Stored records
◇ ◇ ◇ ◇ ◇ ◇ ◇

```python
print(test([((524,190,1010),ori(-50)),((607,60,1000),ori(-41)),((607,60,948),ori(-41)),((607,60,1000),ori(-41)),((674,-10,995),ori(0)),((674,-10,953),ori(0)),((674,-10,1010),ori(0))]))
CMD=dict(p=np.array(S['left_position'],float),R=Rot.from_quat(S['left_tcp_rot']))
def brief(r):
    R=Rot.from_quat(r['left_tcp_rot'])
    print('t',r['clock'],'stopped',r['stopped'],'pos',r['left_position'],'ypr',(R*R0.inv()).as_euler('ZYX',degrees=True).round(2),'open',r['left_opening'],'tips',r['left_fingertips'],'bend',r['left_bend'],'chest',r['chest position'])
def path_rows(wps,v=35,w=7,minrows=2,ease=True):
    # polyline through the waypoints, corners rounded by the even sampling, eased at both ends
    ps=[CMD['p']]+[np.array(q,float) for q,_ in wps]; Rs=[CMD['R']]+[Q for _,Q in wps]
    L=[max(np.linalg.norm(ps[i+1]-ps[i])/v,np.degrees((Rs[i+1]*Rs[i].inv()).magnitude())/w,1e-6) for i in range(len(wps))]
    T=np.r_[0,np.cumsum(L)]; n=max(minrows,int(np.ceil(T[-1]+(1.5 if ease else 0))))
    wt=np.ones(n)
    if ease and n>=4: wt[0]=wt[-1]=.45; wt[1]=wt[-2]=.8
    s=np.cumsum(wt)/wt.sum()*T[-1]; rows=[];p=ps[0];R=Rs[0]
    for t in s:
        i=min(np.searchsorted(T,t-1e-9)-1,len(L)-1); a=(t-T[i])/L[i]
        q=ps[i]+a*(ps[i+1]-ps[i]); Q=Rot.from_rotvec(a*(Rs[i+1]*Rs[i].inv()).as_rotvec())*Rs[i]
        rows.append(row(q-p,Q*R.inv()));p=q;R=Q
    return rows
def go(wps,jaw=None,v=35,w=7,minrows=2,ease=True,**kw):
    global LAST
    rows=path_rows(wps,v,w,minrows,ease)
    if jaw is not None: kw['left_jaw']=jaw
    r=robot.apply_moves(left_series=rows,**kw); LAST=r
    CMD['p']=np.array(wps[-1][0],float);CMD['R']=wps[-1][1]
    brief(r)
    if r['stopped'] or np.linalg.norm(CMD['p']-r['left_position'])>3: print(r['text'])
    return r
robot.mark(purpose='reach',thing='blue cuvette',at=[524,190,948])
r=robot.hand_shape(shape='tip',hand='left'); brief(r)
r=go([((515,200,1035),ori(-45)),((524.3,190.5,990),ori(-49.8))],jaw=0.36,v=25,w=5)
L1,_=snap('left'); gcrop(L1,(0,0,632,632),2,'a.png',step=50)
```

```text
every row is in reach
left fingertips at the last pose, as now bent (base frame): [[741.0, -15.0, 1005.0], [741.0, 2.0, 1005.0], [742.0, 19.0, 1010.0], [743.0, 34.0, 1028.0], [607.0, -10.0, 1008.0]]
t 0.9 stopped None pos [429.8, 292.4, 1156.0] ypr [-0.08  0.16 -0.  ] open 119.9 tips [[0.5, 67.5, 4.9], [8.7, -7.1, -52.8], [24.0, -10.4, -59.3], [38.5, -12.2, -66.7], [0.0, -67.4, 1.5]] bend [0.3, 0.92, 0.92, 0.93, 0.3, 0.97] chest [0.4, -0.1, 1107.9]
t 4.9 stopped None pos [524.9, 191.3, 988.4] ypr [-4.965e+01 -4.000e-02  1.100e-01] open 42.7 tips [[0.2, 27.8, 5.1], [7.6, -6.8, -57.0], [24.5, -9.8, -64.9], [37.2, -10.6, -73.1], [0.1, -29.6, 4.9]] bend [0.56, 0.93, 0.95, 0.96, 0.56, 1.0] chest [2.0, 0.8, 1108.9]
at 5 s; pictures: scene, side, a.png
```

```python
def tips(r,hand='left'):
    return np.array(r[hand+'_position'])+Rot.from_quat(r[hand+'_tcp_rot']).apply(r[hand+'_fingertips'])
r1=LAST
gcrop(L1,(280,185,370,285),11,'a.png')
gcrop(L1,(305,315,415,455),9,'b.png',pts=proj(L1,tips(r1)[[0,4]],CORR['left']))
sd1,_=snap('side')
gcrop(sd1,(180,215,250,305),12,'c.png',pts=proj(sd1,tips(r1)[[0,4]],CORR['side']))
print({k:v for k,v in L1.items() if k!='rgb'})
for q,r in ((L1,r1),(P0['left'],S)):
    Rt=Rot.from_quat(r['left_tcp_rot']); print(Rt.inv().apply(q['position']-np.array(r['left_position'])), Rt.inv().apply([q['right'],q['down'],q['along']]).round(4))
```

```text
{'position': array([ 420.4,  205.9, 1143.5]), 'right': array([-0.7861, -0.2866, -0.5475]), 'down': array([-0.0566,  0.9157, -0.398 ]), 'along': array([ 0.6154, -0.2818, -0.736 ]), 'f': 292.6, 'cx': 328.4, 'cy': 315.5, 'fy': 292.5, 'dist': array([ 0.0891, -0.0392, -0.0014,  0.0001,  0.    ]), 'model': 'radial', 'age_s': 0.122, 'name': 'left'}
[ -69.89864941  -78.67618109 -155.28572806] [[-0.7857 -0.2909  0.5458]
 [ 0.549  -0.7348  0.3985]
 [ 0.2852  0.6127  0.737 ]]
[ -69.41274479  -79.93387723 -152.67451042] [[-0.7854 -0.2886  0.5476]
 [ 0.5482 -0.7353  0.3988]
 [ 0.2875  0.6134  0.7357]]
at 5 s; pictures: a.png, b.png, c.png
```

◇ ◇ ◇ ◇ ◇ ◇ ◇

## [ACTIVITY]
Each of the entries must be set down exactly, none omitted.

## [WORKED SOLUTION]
```python
print(test([((524,190,1010),ori(-50)),((607,60,1000),ori(-41)),((607,60,948),ori(-41)),((607,60,1000),ori(-41)),((674,-10,995),ori(0)),((674,-10,953),ori(0)),((674,-10,1010),ori(0))]))
CMD=dict(p=np.array(S['left_position'],float),R=Rot.from_quat(S['left_tcp_rot']))
def brief(r):
    R=Rot.from_quat(r['left_tcp_rot'])
    print('t',r['clock'],'stopped',r['stopped'],'pos',r['left_position'],'ypr',(R*R0.inv()).as_euler('ZYX',degrees=True).round(2),'open',r['left_opening'],'tips',r['left_fingertips'],'bend',r['left_bend'],'chest',r['chest position'])
def path_rows(wps,v=35,w=7,minrows=2,ease=True):
    # polyline through the waypoints, corners rounded by the even sampling, eased at both ends
    ps=[CMD['p']]+[np.array(q,float) for q,_ in wps]; Rs=[CMD['R']]+[Q for _,Q in wps]
    L=[max(np.linalg.norm(ps[i+1]-ps[i])/v,np.degrees((Rs[i+1]*Rs[i].inv()).magnitude())/w,1e-6) for i in range(len(wps))]
    T=np.r_[0,np.cumsum(L)]; n=max(minrows,int(np.ceil(T[-1]+(1.5 if ease else 0))))
    wt=np.ones(n)
    if ease and n>=4: wt[0]=wt[-1]=.45; wt[1]=wt[-2]=.8
    s=np.cumsum(wt)/wt.sum()*T[-1]; rows=[];p=ps[0];R=Rs[0]
    for t in s:
        i=min(np.searchsorted(T,t-1e-9)-1,len(L)-1); a=(t-T[i])/L[i]
        q=ps[i]+a*(ps[i+1]-ps[i]); Q=Rot.from_rotvec(a*(Rs[i+1]*Rs[i].inv()).as_rotvec())*Rs[i]
        rows.append(row(q-p,Q*R.inv()));p=q;R=Q
    return rows
def go(wps,jaw=None,v=35,w=7,minrows=2,ease=True,**kw):
    global LAST
    rows=path_rows(wps,v,w,minrows,ease)
    if jaw is not None: kw['left_jaw']=jaw
    r=robot.apply_moves(left_series=rows,**kw); LAST=r
    CMD['p']=np.array(wps[-1][0],float);CMD['R']=wps[-1][1]
    brief(r)
    if r['stopped'] or np.linalg.norm(CMD['p']-r['left_position'])>3: print(r['text'])
    return r
robot.mark(purpose='reach',thing='blue cuvette',at=[524,190,948])
r=robot.hand_shape(shape='tip',hand='left'); brief(r)
r=go([((515,200,1035),ori(-45)),((524.3,190.5,990),ori(-49.8))],jaw=0.36,v=25,w=5)
L1,_=snap('left'); gcrop(L1,(0,0,632,632),2,'a.png',step=50)
```

```text
every row is in reach
left fingertips at the last pose, as now bent (base frame): [[741.0, -15.0, 1005.0], [741.0, 2.0, 1005.0], [742.0, 19.0, 1010.0], [743.0, 34.0, 1028.0], [607.0, -10.0, 1008.0]]
t 0.9 stopped None pos [429.8, 292.4, 1156.0] ypr [-0.08  0.16 -0.  ] open 119.9 tips [[0.5, 67.5, 4.9], [8.7, -7.1, -52.8], [24.0, -10.4, -59.3], [38.5, -12.2, -66.7], [0.0, -67.4, 1.5]] bend [0.3, 0.92, 0.92, 0.93, 0.3, 0.97] chest [0.4, -0.1, 1107.9]
t 4.9 stopped None pos [524.9, 191.3, 988.4] ypr [-4.965e+01 -4.000e-02  1.100e-01] open 42.7 tips [[0.2, 27.8, 5.1], [7.6, -6.8, -57.0], [24.5, -9.8, -64.9], [37.2, -10.6, -73.1], [0.1, -29.6, 4.9]] bend [0.56, 0.93, 0.95, 0.96, 0.56, 1.0] chest [2.0, 0.8, 1108.9]
at 5 s; pictures: scene, side, a.png
```

```python
def tips(r,hand='left'):
    return np.array(r[hand+'_position'])+Rot.from_quat(r[hand+'_tcp_rot']).apply(r[hand+'_fingertips'])
r1=LAST
gcrop(L1,(280,185,370,285),11,'a.png')
gcrop(L1,(305,315,415,455),9,'b.png',pts=proj(L1,tips(r1)[[0,4]],CORR['left']))
sd1,_=snap('side')
gcrop(sd1,(180,215,250,305),12,'c.png',pts=proj(sd1,tips(r1)[[0,4]],CORR['side']))
print({k:v for k,v in L1.items() if k!='rgb'})
for q,r in ((L1,r1),(P0['left'],S)):
    Rt=Rot.from_quat(r['left_tcp_rot']); print(Rt.inv().apply(q['position']-np.array(r['left_position'])), Rt.inv().apply([q['right'],q['down'],q['along']]).round(4))
```

```text
{'position': array([ 420.4,  205.9, 1143.5]), 'right': array([-0.7861, -0.2866, -0.5475]), 'down': array([-0.0566,  0.9157, -0.398 ]), 'along': array([ 0.6154, -0.2818, -0.736 ]), 'f': 292.6, 'cx': 328.4, 'cy': 315.5, 'fy': 292.5, 'dist': array([ 0.0891, -0.0392, -0.0014,  0.0001,  0.    ]), 'model': 'radial', 'age_s': 0.122, 'name': 'left'}
[ -69.89864941  -78.67618109 -155.28572806] [[-0.7857 -0.2909  0.5458]
 [ 0.549  -0.7348  0.3985]
 [ 0.2852  0.6127  0.737 ]]
[ -69.41274479  -79.93387723 -152.67451042] [[-0.7854 -0.2886  0.5476]
 [ 0.5482 -0.7353  0.3988]
 [ 0.2875  0.6134  0.7357]]
at 5 s; pictures: a.png, b.png, c.png
```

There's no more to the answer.